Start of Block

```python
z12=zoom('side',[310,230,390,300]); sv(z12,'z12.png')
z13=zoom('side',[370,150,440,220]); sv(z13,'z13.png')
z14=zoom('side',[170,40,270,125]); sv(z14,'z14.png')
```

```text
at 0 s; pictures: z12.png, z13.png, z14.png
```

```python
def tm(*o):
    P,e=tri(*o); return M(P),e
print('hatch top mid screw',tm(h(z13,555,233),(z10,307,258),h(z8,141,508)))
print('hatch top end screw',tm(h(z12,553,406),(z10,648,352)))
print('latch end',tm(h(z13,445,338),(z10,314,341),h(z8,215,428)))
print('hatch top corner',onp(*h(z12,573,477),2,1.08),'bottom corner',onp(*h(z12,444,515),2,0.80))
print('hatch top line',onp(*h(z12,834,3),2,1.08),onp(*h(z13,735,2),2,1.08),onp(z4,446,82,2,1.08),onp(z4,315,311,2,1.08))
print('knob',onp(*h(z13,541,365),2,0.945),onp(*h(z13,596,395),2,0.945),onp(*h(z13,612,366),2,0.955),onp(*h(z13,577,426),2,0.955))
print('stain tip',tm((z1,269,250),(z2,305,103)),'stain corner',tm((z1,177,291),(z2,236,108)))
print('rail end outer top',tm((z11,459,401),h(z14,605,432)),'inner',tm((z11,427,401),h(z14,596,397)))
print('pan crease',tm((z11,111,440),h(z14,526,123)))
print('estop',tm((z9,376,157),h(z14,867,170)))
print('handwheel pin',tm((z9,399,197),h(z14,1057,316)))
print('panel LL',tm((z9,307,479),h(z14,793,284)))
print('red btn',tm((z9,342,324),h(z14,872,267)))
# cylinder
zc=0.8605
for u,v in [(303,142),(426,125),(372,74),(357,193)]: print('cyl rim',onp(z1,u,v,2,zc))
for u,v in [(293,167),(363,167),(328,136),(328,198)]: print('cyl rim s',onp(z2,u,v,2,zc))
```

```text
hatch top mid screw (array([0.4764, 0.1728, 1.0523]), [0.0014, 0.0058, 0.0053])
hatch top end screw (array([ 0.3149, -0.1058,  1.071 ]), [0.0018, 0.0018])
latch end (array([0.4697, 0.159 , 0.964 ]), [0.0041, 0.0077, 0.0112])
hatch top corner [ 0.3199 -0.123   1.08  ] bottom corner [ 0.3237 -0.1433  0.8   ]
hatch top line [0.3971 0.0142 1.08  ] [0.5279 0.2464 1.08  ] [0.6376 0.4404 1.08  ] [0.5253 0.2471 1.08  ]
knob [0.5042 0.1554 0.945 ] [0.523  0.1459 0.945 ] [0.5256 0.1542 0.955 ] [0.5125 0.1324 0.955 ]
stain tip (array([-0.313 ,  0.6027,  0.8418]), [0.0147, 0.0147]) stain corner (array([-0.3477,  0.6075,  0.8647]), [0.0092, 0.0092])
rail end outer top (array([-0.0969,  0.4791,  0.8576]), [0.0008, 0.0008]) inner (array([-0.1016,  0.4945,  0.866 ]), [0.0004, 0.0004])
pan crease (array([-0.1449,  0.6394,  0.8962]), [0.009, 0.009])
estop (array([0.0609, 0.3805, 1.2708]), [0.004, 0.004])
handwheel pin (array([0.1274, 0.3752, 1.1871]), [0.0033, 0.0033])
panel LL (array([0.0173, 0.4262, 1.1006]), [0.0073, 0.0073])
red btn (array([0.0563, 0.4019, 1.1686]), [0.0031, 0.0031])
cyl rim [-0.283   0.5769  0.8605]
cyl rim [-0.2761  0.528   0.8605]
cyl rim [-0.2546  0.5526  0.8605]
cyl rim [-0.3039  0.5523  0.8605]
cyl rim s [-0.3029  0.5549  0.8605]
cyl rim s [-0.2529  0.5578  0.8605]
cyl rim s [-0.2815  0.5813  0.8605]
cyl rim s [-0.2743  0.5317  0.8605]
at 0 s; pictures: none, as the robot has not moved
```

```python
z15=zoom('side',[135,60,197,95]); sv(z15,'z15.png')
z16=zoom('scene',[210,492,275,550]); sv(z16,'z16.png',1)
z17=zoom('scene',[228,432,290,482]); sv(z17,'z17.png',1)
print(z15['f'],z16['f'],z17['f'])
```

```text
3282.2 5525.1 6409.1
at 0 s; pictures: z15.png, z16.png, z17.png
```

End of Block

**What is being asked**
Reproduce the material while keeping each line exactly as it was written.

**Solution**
```python
z12=zoom('side',[310,230,390,300]); sv(z12,'z12.png')
z13=zoom('side',[370,150,440,220]); sv(z13,'z13.png')
z14=zoom('side',[170,40,270,125]); sv(z14,'z14.png')
```

```text
at 0 s; pictures: z12.png, z13.png, z14.png
```

```python
def tm(*o):
    P,e=tri(*o); return M(P),e
print('hatch top mid screw',tm(h(z13,555,233),(z10,307,258),h(z8,141,508)))
print('hatch top end screw',tm(h(z12,553,406),(z10,648,352)))
print('latch end',tm(h(z13,445,338),(z10,314,341),h(z8,215,428)))
print('hatch top corner',onp(*h(z12,573,477),2,1.08),'bottom corner',onp(*h(z12,444,515),2,0.80))
print('hatch top line',onp(*h(z12,834,3),2,1.08),onp(*h(z13,735,2),2,1.08),onp(z4,446,82,2,1.08),onp(z4,315,311,2,1.08))
print('knob',onp(*h(z13,541,365),2,0.945),onp(*h(z13,596,395),2,0.945),onp(*h(z13,612,366),2,0.955),onp(*h(z13,577,426),2,0.955))
print('stain tip',tm((z1,269,250),(z2,305,103)),'stain corner',tm((z1,177,291),(z2,236,108)))
print('rail end outer top',tm((z11,459,401),h(z14,605,432)),'inner',tm((z11,427,401),h(z14,596,397)))
print('pan crease',tm((z11,111,440),h(z14,526,123)))
print('estop',tm((z9,376,157),h(z14,867,170)))
print('handwheel pin',tm((z9,399,197),h(z14,1057,316)))
print('panel LL',tm((z9,307,479),h(z14,793,284)))
print('red btn',tm((z9,342,324),h(z14,872,267)))
# cylinder
zc=0.8605
for u,v in [(303,142),(426,125),(372,74),(357,193)]: print('cyl rim',onp(z1,u,v,2,zc))
for u,v in [(293,167),(363,167),(328,136),(328,198)]: print('cyl rim s',onp(z2,u,v,2,zc))
```

```text
hatch top mid screw (array([0.4764, 0.1728, 1.0523]), [0.0014, 0.0058, 0.0053])
hatch top end screw (array([ 0.3149, -0.1058,  1.071 ]), [0.0018, 0.0018])
latch end (array([0.4697, 0.159 , 0.964 ]), [0.0041, 0.0077, 0.0112])
hatch top corner [ 0.3199 -0.123   1.08  ] bottom corner [ 0.3237 -0.1433  0.8   ]
hatch top line [0.3971 0.0142 1.08  ] [0.5279 0.2464 1.08  ] [0.6376 0.4404 1.08  ] [0.5253 0.2471 1.08  ]
knob [0.5042 0.1554 0.945 ] [0.523  0.1459 0.945 ] [0.5256 0.1542 0.955 ] [0.5125 0.1324 0.955 ]
stain tip (array([-0.313 ,  0.6027,  0.8418]), [0.0147, 0.0147]) stain corner (array([-0.3477,  0.6075,  0.8647]), [0.0092, 0.0092])
rail end outer top (array([-0.0969,  0.4791,  0.8576]), [0.0008, 0.0008]) inner (array([-0.1016,  0.4945,  0.866 ]), [0.0004, 0.0004])
pan crease (array([-0.1449,  0.6394,  0.8962]), [0.009, 0.009])
estop (array([0.0609, 0.3805, 1.2708]), [0.004, 0.004])
handwheel pin (array([0.1274, 0.3752, 1.1871]), [0.0033, 0.0033])
panel LL (array([0.0173, 0.4262, 1.1006]), [0.0073, 0.0073])
red btn (array([0.0563, 0.4019, 1.1686]), [0.0031, 0.0031])
cyl rim [-0.283   0.5769  0.8605]
cyl rim [-0.2761  0.528   0.8605]
cyl rim [-0.2546  0.5526  0.8605]
cyl rim [-0.3039  0.5523  0.8605]
cyl rim s [-0.3029  0.5549  0.8605]
cyl rim s [-0.2529  0.5578  0.8605]
cyl rim s [-0.2815  0.5813  0.8605]
cyl rim s [-0.2743  0.5317  0.8605]
at 0 s; pictures: none, as the robot has not moved
```

```python
z15=zoom('side',[135,60,197,95]); sv(z15,'z15.png')
z16=zoom('scene',[210,492,275,550]); sv(z16,'z16.png',1)
z17=zoom('scene',[228,432,290,482]); sv(z17,'z17.png',1)
print(z15['f'],z16['f'],z17['f'])
```

```text
3282.2 5525.1 6409.1
at 0 s; pictures: z15.png, z16.png, z17.png
```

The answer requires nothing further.